“This is where the road traffic of the future is being created,” says Micha Lesemann, Managing Director of Aldenhoven Testing Center GmbH. Where former colliery “Emil Mayrisch” once stood until 1992 is now a testing grounds rated among the top destinations for trialling forward-looking mobility systems across Europe. Many street vehicles and drones have already done their laps here. Nearly all renowned OEMs such as McLaren, Porsche, Smart and Skoda have run tests here. Systems and software providers such as MIRA are also regular guests at the 40-hectare site. More than 200 companies regularly run their tests here in live operations – on an oval track as a ring road surrounding a complete urban traffic environment in the centre. Even braking tracks and bad roads as well as ascending slopes, driving dynamics area and a handling course are available. Users even have direct access to a proper motorway track: “Here in Aldenhoven all autonomy levels of mobility are tested,” says Lesemann.
The Aldenhoven Testing Center (ATC) is operated by the Düren district council and is a subsidiary of the nearby RWTH Aachen university. Its Institute for Automotive Engineering (ika), the Chair of Thermodynamics of Mobile Energy Conversion Systems (zme) and the Institute of Control Engineering (IRT) are directly involved. The test site was funded by the state of North Rhine-Westphalia, the German state and the European Union.
Leading radio spectrum and bandwidth in Europe
The digital backbone of the site is the network operated by Vodafone – because coverage makes and breaks today’s and tomorrow’s mobility. As early as 2019 the first 5G radio station operated in Germany went on air at the 5G Mobility Lab. The system whose central radio tower rises where the colliery winding tower used to stand, boasts one of Europe’s most state-of-the-art mobile radio development and test environments for the connected and autonomous traffic of the future. “The radio spectrum and bandwidth we cover here are unique all over Europe,” says Michael Bösinger, Head of Vodafone’s Technology Innovation Development Division. The lab network operation was built and expanded under his direction. Now besides pre-defined standard configurations individual configurations can be made available. To this end, in addition to 5G there is also GSM, LTE and NB IoT available for life operation. In connection with customer-specific ICT components and solutions this makes it possible to generate the required eco-system for automotive and mobility applications and to control, monitor and evaluate them from the control centre. In all of this “safety first” takes top priority. This test philosophy of learning systems, he says, is also what distinguishes them from the real-life operations that have already started in the USA and China: “Apart from the regulatory framework many things will depend on us creating networks that are available for various modes of transport under one roof,” says a convinced Bösinger.

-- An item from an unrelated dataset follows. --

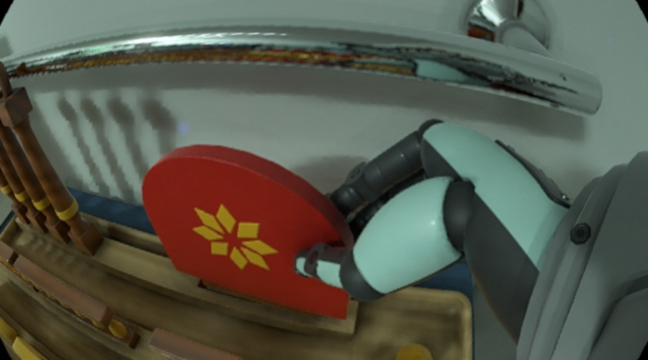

Mobility 4.0 rather than coal is subsidised: North Rhine-Westphalia is a centre of mobile mobility systems
The region between Aachen, Düsseldorf and Cologne has long developed into a nationwide centre for the research, development and trials of new mobility concepts. In Wegberg-Wildenrath, located some 35 kilometres from Aldenhoven, Siemens Mobility operates one of the world’s biggest test and validation centres for rail transport. In Monheim, not too far from Cologne, the first buses with Autonomy Level 4 in Germany have been running since 2020. In Düsseldorf, MIRA, a subsidiary of Rheinmetall, is developing remotely operated vehicle systems, which have already successfully completed city and motorway trips in trial operation. For XPONENTIAL Europe this company will offer a teleoperated shuttle between the Exhibition Centre and Düsseldorf’s city centre.

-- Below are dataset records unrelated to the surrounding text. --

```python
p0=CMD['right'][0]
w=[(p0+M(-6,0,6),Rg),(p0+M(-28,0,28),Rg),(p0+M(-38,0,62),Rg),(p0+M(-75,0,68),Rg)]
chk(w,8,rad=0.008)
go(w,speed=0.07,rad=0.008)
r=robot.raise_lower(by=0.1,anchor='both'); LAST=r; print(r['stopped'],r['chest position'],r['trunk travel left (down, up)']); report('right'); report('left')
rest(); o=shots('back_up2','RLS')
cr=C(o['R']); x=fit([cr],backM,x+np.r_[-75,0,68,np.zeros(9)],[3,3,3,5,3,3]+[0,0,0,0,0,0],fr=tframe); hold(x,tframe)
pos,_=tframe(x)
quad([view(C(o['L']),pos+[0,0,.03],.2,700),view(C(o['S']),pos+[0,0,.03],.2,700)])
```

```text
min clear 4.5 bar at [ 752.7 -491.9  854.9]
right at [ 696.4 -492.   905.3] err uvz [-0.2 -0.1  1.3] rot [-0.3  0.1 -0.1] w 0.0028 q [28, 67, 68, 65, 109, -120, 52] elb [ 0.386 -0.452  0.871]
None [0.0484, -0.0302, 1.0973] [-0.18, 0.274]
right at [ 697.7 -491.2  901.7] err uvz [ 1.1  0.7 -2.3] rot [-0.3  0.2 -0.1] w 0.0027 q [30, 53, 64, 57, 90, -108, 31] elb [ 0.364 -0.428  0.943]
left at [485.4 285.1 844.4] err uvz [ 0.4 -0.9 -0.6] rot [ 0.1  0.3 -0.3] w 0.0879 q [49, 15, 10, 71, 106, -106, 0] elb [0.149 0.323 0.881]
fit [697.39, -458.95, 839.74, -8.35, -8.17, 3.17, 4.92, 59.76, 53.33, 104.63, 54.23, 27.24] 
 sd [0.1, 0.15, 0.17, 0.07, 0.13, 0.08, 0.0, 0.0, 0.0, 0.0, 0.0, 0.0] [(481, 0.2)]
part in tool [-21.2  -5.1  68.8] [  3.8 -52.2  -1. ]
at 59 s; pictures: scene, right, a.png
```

“North Rhine-Westphalia is developing into a lighthouse region for automated and connected mobility,” says professor Dr. Lutz Eckstein. He is the scientific director of ‘innocam.NRW’. The network initiated in 2020 by the Institute of Automotive Engineering (ika) of RWTH Aachen university and involving science, business and administration, aims to link all relevant players in automated and connected mobility across all modes of transport. The Ministry of Transport of the state of North Rhine-Westphalia provides funding for the project: “North Rhine-Westphalia offers the optimal prerequisites for establishing this multi-disciplinary network,” says Eckstein and adds: “Automated and connected mobility is already being developed by excellent research clusters in varied pilot projects, tested on unique test sites in NRW such as the Aldenhoven Testing Center (ATC), for example, and driven by mobility companies, start-ups, research institutions and local authorities today.”

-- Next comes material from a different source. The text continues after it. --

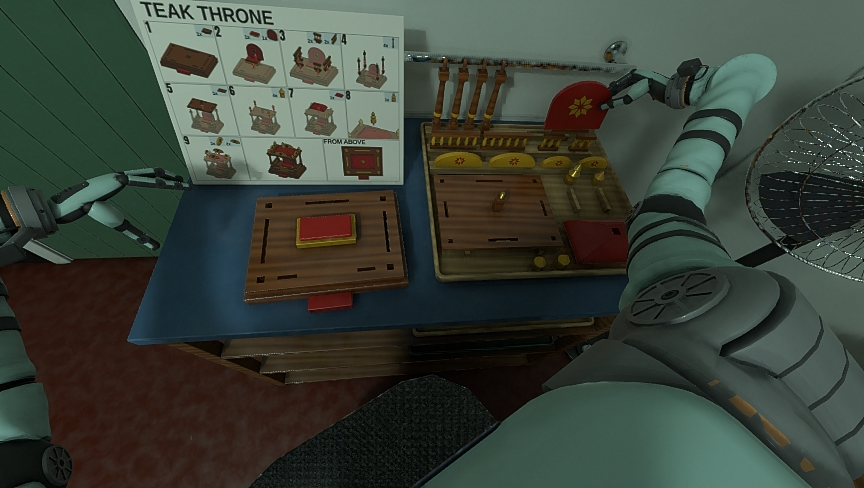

Düsseldorf as ideal location for XPONENTIAL Europe
“The on-going research projects and developments show that North Rhine-Westphalia and the region located between the rivers Rhine, Ruhr and Weser play a leading role in Mobility 4.0. This is where the market is, where the innovation drivers are and where the expertise of Messe Düsseldorf as a global partner in the industry sector is located. This makes Düsseldorf the ideal location for XPONENTIAL Europe,” says Malte Seifert, Director Metals & Autonomous Technologies at Messe Düsseldorf. He is responsible for XPONENTIAL Europe, which will celebrate its premiere in Düsseldorf next year. The focal topics of the trade fair are uncrewed systems and robotics.